The report, prepared by Professor Paul Hardisty, the global director, Sustainability and EcoNomicsm for WorleyParsons, also questions the assumption that LNG exports to China will displace coal generation capacity, noting it is more likely to be used to add capacity rather than act as a subsitute.

The two key graphs are published below. It shows the range and comparisons with key coal technologies. CSG exported as LNG compares best with sub-critical coal plants in China, but these are not being built any more and are being replaced by supercritical and ultrasupercritical coal. The Worley Parsons report notes that unless best practice procedures are used when extracting the gas from the ground, the life cycle emissions are no cleaner than coal.
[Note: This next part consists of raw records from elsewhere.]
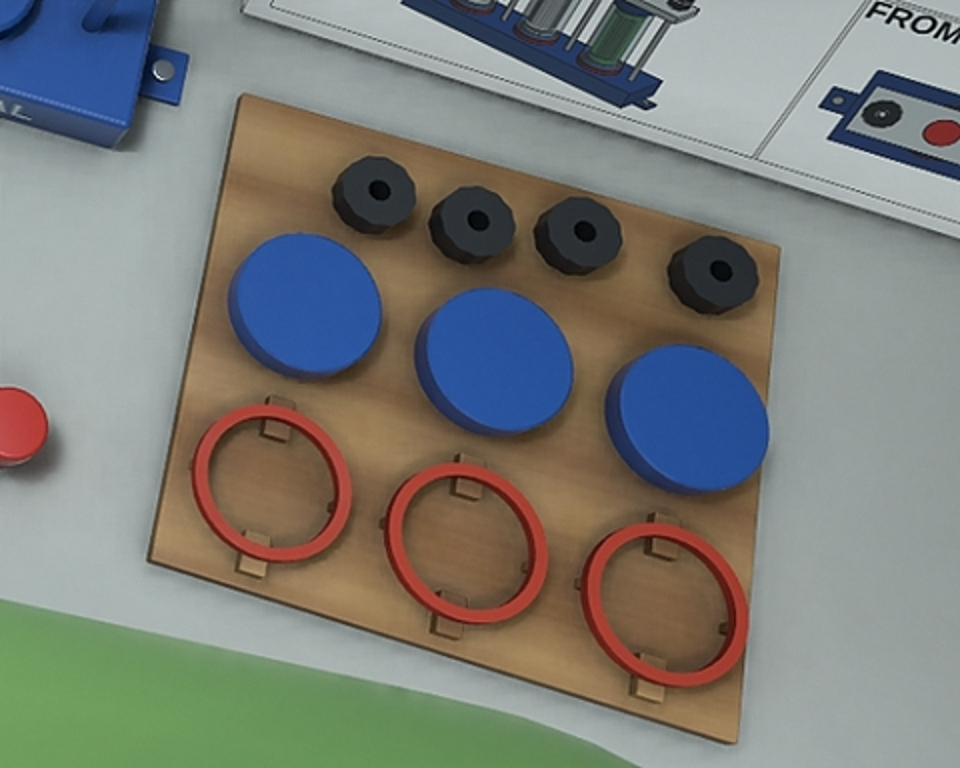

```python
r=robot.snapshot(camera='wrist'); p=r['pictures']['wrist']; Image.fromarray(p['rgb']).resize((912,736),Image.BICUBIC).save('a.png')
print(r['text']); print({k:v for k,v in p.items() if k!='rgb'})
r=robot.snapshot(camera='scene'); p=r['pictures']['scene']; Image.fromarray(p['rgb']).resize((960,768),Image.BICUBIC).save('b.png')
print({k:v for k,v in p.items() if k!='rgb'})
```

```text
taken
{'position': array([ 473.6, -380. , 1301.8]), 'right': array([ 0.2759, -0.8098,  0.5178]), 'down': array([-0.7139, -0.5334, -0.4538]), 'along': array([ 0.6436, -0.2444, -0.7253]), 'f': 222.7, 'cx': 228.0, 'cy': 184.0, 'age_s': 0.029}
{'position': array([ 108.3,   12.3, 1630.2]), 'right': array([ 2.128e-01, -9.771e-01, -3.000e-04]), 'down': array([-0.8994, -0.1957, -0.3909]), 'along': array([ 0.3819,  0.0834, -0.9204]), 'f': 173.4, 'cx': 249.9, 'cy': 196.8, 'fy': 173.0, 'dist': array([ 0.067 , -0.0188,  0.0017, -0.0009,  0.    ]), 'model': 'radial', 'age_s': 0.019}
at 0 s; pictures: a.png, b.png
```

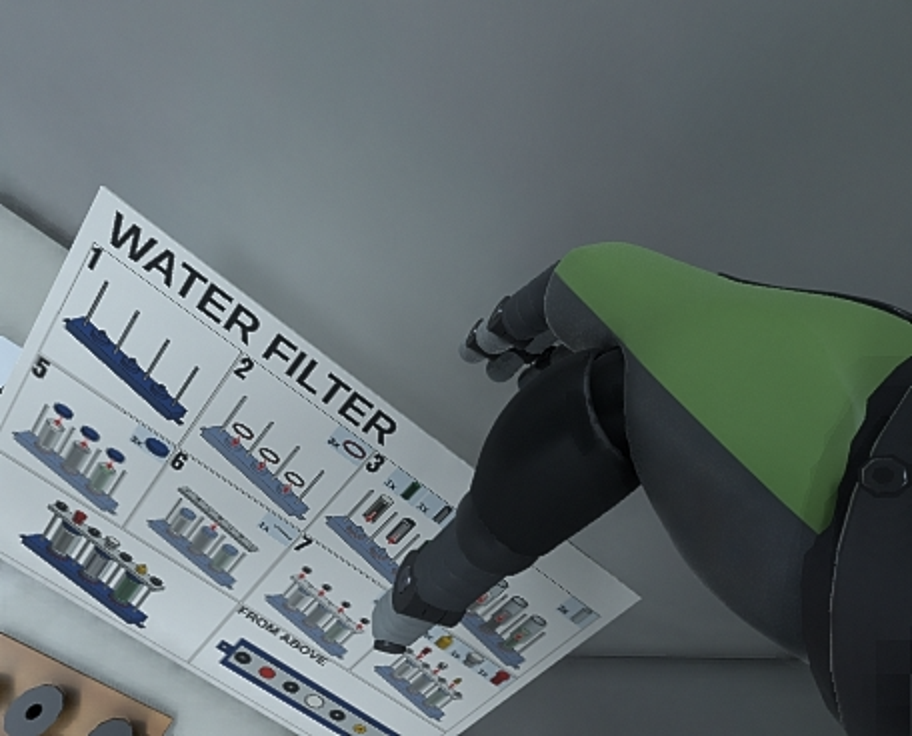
The report said that “a worst case fugitive emissions scenario” for CSG-LNG, based on the latest data from the US which shows up to 4.38% fugitive emissions, and using latest estimates of the 20 year GWP, “shows that if best practice is not applied in Australia’s emerging CSG industry, life- cycle GHG footprint becomes similar to or in some cases worse than black coal.”

And it added: “When exported to China for electricity production, conventional LNG was found to be 22-36 times more GHG intensive than wind and concentrated solar thermal power and 13-21 times more GHG intensive than nuclear power.”

“The implications for regulators and the emerging Australian CSG industry are that best practice applied to design, construction and operation of projects can significantly reduce emissions, lower financial liabilities under the carbon tax, and help make CSG a less GHG-intensive fuel option.”

Beyond Zero Emissions said the report underscored the need for independent measurement and monitoring of fugitive emissions because underestimated the amount of “venting” of gases and it was likely that the 4.38 per cent reported from the US was at the bottom end of estimates. It pointed to reports from the US Department of Energy that showed fugitive emissions of up to 15 per cent.

Failing to properly account for these emissions would allow companies to potentially avoid hundreds of millions of dollars through carbon liabilities that would be need to be paid if emissions were properly measured.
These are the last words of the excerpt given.